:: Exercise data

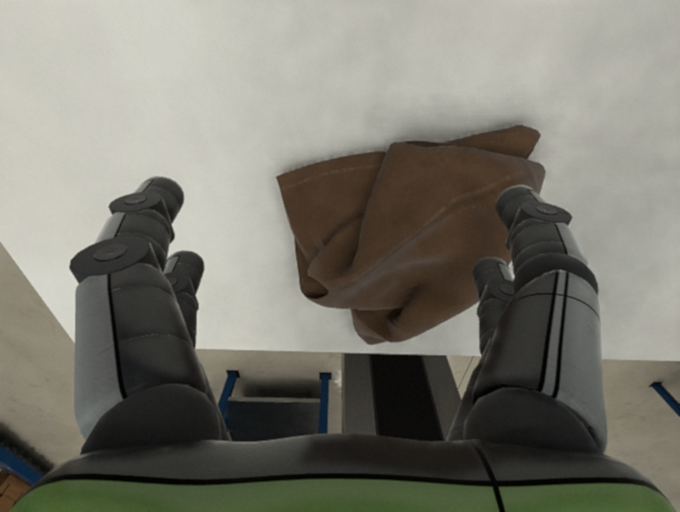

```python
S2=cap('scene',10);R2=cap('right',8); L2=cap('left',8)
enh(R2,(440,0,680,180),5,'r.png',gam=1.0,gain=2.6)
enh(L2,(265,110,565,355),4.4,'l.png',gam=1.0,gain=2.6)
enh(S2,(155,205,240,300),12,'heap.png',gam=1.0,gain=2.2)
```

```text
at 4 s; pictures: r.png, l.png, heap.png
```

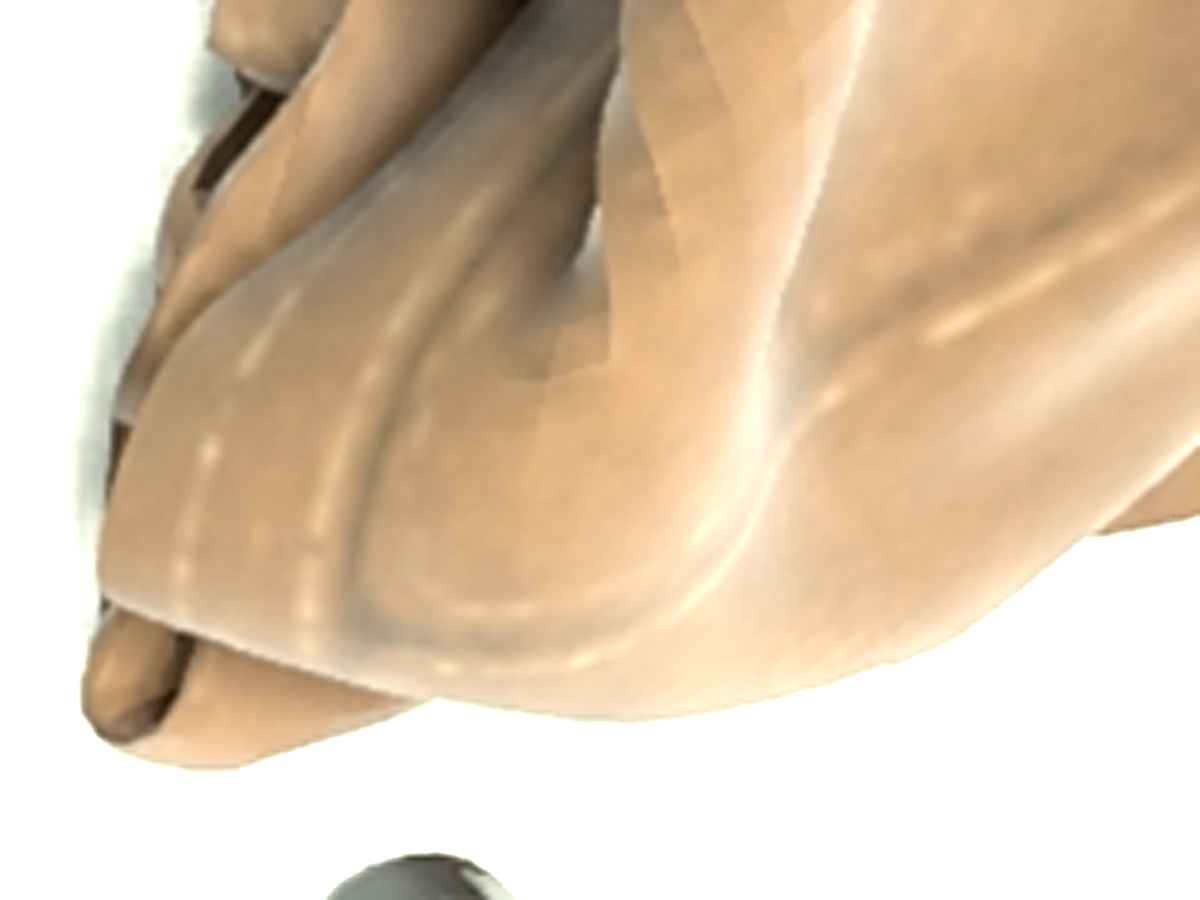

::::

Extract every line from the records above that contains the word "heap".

enh(S2,(155,205,240,300),12,'heap.png',gam=1.0,gain=2.2)
at 4 s; pictures: r.png, l.png, heap.png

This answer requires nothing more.